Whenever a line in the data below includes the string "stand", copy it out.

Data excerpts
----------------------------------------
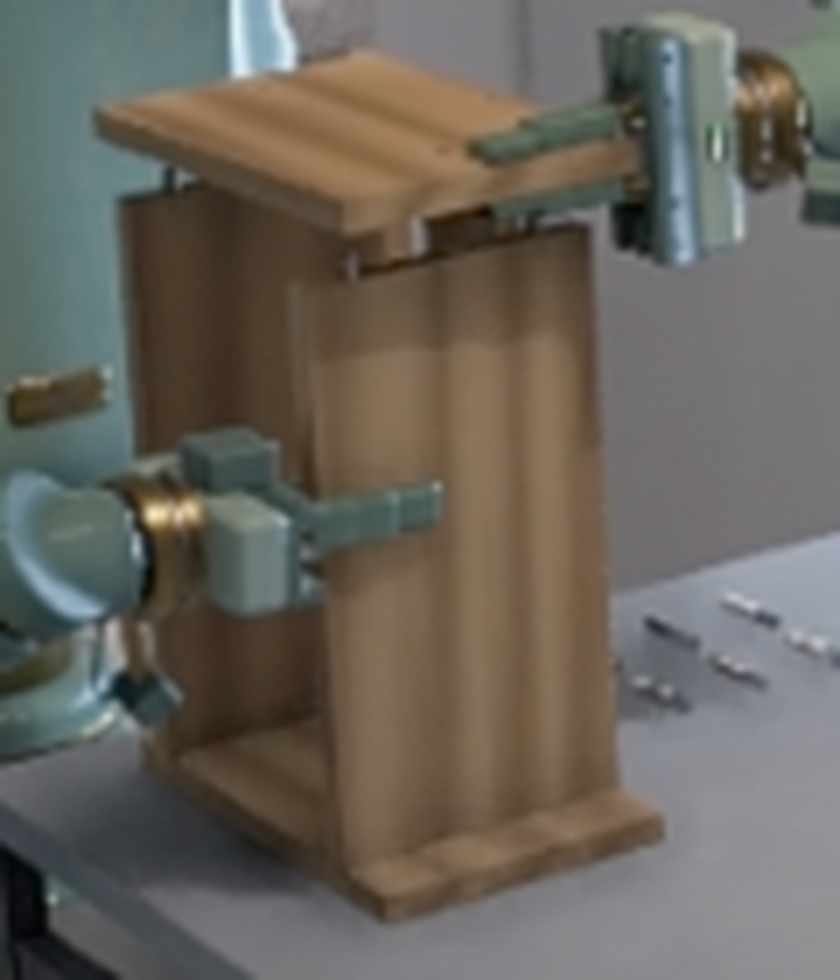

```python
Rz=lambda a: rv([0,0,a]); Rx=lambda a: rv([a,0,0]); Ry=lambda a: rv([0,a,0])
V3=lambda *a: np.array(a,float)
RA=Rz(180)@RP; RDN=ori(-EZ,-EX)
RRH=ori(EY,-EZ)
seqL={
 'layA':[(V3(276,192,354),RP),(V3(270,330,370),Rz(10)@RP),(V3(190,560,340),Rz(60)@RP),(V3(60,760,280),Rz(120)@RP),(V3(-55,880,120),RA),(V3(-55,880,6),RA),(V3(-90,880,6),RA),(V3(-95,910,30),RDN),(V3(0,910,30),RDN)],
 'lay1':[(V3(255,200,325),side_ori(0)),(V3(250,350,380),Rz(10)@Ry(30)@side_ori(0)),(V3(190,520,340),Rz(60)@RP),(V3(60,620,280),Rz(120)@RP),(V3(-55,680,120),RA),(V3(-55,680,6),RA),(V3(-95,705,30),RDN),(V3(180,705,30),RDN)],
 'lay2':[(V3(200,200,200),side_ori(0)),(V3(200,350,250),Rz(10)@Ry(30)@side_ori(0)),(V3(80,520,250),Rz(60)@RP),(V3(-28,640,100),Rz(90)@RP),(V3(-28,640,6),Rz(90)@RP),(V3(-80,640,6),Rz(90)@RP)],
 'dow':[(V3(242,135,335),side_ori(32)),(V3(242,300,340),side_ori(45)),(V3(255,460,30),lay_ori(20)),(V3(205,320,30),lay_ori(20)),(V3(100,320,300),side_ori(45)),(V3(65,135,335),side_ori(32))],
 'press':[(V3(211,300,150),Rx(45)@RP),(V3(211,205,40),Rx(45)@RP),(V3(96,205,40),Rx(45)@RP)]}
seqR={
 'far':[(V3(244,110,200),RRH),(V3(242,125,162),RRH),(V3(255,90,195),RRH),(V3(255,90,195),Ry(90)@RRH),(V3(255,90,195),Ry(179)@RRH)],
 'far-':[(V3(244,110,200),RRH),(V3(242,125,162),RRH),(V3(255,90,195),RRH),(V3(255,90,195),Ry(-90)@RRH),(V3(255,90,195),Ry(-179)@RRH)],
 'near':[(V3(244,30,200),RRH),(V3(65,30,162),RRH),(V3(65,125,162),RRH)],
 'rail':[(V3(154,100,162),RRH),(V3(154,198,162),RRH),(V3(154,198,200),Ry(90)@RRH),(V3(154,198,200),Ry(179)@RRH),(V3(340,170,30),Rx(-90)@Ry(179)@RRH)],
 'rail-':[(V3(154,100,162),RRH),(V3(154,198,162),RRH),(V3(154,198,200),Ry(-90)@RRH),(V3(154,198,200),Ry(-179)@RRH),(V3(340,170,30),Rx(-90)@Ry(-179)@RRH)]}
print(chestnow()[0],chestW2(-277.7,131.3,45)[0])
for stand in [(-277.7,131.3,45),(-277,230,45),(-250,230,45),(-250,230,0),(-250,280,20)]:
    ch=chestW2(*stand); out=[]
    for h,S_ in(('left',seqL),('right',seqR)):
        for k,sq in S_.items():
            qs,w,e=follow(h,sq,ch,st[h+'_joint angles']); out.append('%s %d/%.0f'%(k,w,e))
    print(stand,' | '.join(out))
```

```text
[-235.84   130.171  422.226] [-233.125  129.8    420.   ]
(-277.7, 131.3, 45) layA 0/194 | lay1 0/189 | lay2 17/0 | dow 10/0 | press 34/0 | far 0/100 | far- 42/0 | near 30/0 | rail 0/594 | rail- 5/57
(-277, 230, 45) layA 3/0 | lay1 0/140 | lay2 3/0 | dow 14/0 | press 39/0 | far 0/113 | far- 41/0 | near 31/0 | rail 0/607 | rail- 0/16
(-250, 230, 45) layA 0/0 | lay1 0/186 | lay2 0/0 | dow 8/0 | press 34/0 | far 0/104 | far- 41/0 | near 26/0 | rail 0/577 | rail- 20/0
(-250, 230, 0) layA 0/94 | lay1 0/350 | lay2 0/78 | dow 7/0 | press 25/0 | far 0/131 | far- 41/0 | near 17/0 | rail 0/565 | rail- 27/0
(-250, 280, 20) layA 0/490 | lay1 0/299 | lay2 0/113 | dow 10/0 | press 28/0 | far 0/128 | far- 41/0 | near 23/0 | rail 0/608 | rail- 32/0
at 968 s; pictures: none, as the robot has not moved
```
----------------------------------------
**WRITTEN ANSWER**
for stand in [(-277.7,131.3,45),(-277,230,45),(-250,230,45),(-250,230,0),(-250,280,20)]:
    ch=chestW2(*stand); out=[]
    print(stand,' | '.join(out))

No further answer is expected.